P.R. : Savoir si une personne doit se rendre aux urgences, on sait comment faire et finalement ça ne pose pas forcément de gros problème. Ce qui est bien plus, c’est de se dire que le service A ne peut pas recevoir de patient, car il est complet. Aujourd’hui, ce problème n’est pas résolu, car dans une métropole comme Bordeaux, chaque service a son secteur géographique, et quand il y en a un qui ne fonctionne plus, il est transféré à d’autres. Le principe de tous ces changements était le même, ne pas perdre une chance pour les patients et continuer à les admettre quand c’était nécessaire. Nous, sur le règlement, refusons de dire « le patient doit aller au service A, s’il ne peut pas le prendre, on l’envoie en B ou on le laisse à domicile ». Nous dire qu’il n’y a pas de place pour accueillir les patients est totalement inefficace, voire dangereux, et augmente notre charge de travail. À chaque appel, il faut s’assurer que les patients sont pris en charge au sein du service, donc cela prend du temps.
Pensez-vous que ce phénomène va diminuer avec la rentrée ?
PR : Non. Car cette crise est profonde. Ce qui pénalise aujourd’hui la quasi-totalité des services d’urgence de la Gironde, ce n’est pas le flux de patients, c’est le manque de lits en aval, c’est-à-dire médicaux, chirurgicaux, gériatriques, cardiologiques… Il y a un manque de personnel médical. Ainsi, tant que les établissements, publics ou privés, ne seront pas en mesure d’embaucher de nouveaux salariés, nous aurons des lits fermés, l’impossibilité de circulation des patients, et donc le blocage des cas d’urgence. Ça ne s’arrêtera pas le 2 septembre, c’est certain.
Au contraire, la situation peut-elle empirer ?
P.R. : Si rien n’est fait, on ne peut pas réparer spontanément. Je suis convaincu, comme pour toutes les crises ou toutes les situations instables, que si nous n’y répondons pas efficacement, cela va continuer à s’aggraver.
Quelles mesures faut-il prendre pour résoudre cette situation ?
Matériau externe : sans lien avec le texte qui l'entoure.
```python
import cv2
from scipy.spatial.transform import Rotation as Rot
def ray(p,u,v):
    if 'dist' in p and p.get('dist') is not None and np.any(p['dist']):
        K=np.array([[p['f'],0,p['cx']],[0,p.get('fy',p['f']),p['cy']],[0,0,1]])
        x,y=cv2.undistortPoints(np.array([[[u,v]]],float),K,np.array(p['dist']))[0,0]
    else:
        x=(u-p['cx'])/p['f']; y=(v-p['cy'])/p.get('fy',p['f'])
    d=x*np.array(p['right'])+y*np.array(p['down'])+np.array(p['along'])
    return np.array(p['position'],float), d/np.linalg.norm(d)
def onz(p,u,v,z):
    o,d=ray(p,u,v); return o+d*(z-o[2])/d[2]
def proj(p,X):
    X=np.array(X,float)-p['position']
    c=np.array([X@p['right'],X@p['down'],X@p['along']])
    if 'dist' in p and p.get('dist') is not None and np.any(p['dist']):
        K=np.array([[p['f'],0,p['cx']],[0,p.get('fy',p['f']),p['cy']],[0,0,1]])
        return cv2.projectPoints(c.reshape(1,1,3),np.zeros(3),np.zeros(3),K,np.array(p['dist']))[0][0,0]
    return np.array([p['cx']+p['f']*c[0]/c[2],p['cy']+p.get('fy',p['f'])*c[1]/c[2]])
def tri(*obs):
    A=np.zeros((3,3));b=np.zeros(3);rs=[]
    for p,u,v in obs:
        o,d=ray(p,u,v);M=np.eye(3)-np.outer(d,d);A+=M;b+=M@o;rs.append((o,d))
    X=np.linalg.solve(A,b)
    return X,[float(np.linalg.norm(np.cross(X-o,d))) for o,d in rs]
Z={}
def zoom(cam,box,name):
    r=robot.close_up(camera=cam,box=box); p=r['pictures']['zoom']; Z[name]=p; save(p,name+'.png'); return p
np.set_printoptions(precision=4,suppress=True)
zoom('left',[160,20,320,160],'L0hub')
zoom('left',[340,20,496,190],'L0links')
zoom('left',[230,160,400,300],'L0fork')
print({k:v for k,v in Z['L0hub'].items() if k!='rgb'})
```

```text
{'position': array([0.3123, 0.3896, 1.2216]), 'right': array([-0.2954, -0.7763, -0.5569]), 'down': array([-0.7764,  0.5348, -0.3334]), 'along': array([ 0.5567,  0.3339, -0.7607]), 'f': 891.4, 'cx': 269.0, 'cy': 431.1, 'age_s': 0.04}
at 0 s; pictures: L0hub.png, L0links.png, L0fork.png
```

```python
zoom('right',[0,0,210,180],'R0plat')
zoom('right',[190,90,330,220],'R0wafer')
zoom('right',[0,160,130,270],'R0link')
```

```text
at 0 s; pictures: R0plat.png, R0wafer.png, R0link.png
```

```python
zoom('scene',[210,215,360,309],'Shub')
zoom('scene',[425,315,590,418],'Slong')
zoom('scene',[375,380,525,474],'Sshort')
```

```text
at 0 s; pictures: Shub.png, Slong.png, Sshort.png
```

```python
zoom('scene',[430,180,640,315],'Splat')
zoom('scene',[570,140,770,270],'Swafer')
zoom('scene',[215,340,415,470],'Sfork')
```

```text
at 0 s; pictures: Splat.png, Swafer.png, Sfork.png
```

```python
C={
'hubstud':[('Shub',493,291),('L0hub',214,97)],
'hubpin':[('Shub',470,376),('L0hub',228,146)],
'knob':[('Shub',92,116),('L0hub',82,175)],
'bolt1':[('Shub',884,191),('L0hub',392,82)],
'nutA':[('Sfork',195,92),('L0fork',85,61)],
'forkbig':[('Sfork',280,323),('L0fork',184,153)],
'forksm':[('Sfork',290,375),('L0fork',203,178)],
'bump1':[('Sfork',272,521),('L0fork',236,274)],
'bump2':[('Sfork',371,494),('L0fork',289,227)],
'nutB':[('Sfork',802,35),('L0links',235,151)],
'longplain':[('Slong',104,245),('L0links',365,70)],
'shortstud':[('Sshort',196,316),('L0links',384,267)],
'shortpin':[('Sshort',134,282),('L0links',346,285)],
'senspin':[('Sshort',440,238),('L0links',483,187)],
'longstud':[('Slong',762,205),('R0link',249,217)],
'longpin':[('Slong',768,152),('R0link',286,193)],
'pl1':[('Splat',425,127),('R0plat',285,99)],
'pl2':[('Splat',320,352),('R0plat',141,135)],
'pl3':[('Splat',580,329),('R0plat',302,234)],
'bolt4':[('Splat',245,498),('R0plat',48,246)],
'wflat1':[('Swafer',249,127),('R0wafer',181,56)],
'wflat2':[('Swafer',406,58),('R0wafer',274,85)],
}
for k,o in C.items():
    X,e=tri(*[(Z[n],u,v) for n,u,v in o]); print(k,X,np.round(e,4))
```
P. R. : Ils sont très profonds. Si on pouvait résumer simplement, il doit y avoir plus de personnel capable de travailler dans le domaine de la santé, donc il faut augmenter le nombre de personnel. Je pense que cela passe par une réflexion sur les conditions de travail des personnels paramédicaux, c’est-à-dire la régulation de leurs rotations jour/nuit/week-end, et puis bien sûr l’aspect financier. Si ces mesures ne sont pas prises au niveau national, la crise se poursuivra, évidemment, car ni les administrations hospitalières ni les agences régionales de santé (ARS) n’ont la capacité d’augmenter les salaires ou d’augmenter l’emploi. Les carrières doivent être rendues plus attractives.